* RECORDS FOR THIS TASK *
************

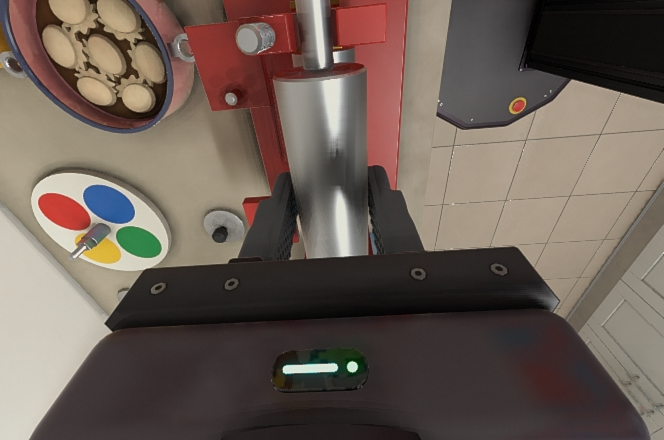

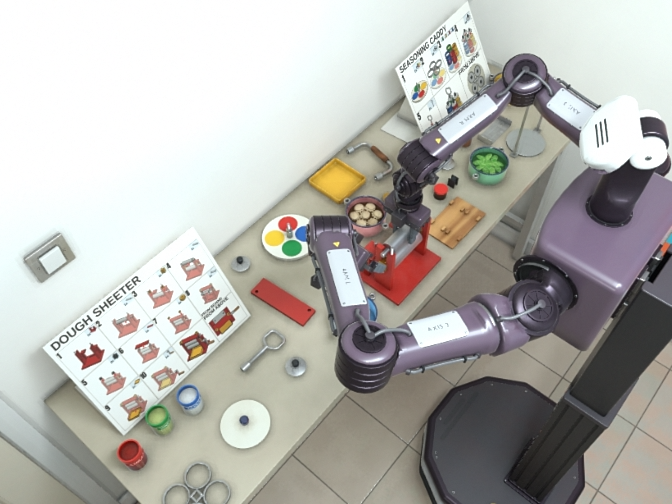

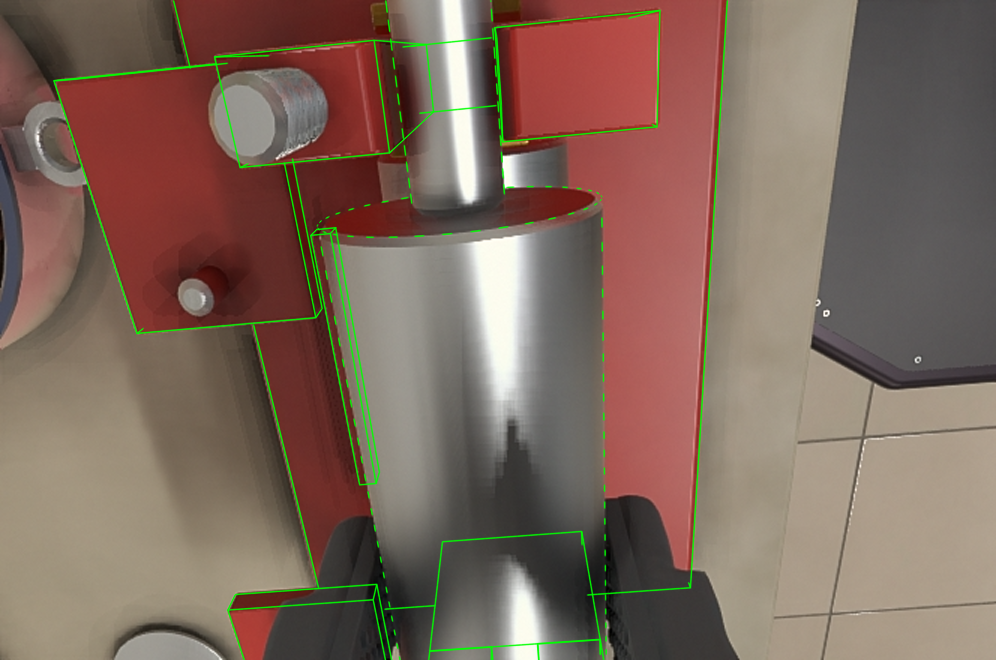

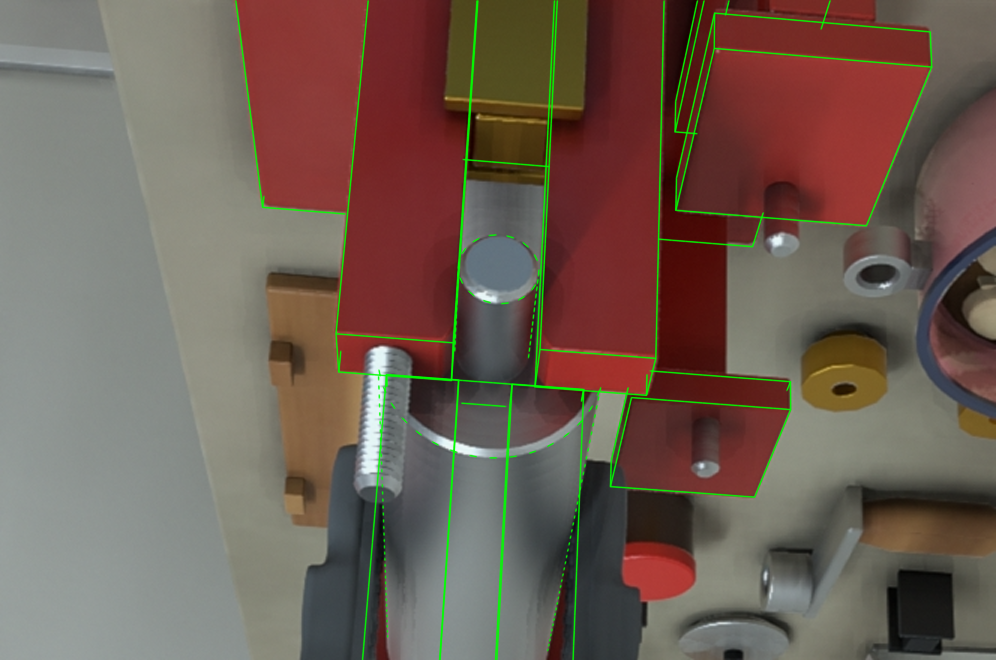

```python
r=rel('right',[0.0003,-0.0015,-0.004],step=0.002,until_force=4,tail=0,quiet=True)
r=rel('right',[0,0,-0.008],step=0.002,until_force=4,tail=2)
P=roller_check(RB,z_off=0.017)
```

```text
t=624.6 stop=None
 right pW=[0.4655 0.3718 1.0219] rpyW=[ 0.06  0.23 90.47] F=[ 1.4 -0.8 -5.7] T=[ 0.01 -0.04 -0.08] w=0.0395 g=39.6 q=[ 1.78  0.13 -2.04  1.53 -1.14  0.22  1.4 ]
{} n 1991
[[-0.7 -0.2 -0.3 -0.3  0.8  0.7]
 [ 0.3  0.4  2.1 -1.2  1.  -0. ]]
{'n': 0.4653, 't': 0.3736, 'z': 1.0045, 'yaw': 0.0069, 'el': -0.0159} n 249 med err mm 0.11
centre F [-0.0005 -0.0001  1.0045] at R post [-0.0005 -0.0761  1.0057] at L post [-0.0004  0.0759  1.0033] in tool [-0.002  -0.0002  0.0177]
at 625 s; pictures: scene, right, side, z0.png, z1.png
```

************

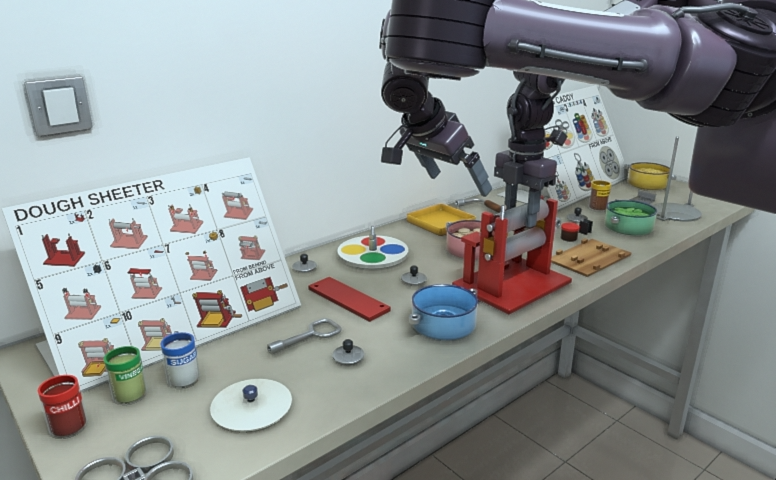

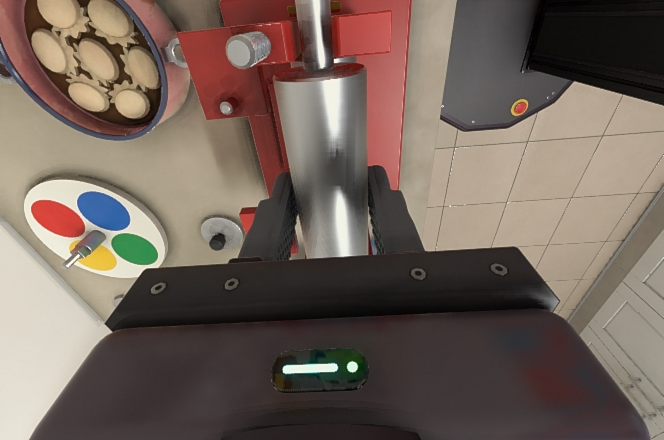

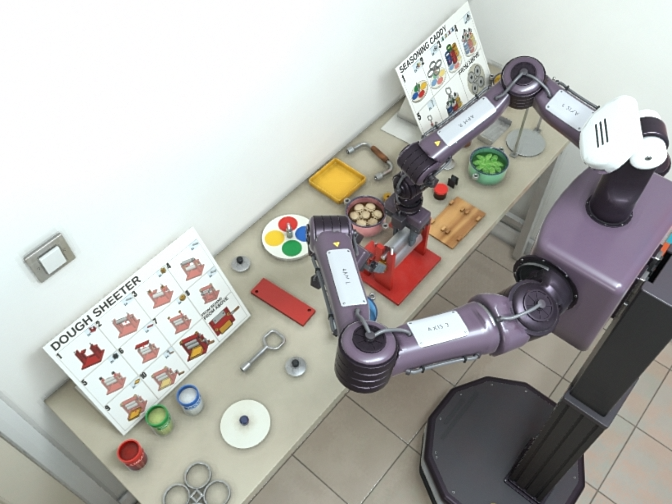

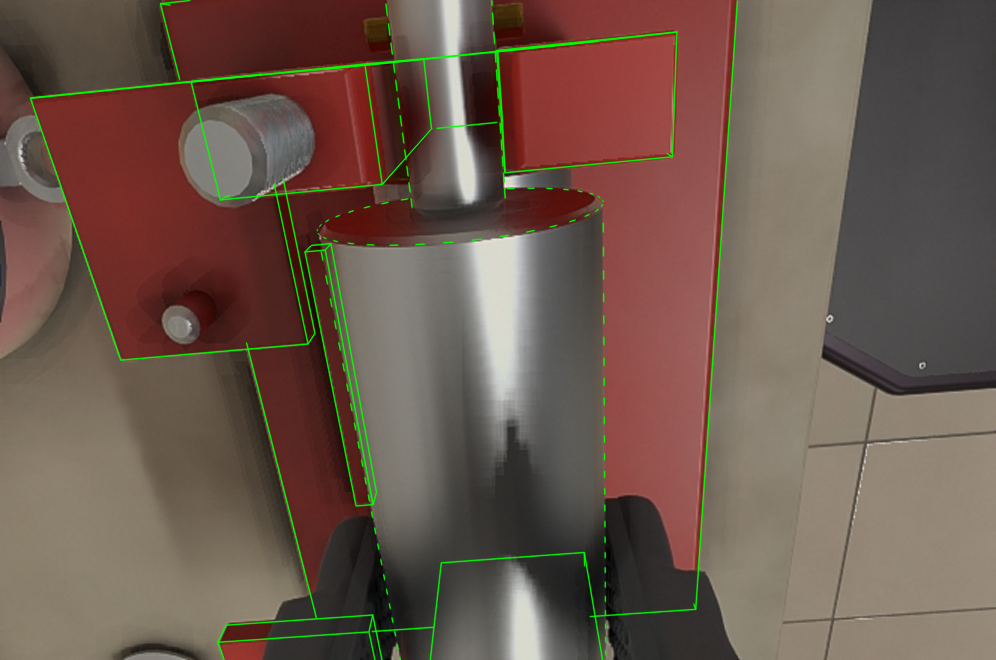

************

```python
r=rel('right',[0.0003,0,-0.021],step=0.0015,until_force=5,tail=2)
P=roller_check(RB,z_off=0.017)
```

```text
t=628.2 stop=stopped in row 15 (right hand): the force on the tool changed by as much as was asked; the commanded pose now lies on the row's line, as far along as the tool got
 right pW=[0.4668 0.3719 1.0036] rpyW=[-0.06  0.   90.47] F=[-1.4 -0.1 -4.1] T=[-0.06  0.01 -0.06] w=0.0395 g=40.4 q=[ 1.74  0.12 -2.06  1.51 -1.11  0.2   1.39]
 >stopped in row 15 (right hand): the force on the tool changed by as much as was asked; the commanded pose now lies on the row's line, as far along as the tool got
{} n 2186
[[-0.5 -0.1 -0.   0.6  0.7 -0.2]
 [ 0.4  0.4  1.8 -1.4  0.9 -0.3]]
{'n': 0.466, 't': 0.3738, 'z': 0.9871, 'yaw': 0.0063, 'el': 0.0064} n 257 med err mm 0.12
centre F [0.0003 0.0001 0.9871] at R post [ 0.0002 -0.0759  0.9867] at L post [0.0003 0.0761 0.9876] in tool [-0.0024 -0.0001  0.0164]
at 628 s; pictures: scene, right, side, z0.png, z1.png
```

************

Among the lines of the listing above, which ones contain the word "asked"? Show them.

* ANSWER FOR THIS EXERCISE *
t=628.2 stop=stopped in row 15 (right hand): the force on the tool changed by as much as was asked; the commanded pose now lies on the row's line, as far along as the tool got
 >stopped in row 15 (right hand): the force on the tool changed by as much as was asked; the commanded pose now lies on the row's line, as far along as the tool got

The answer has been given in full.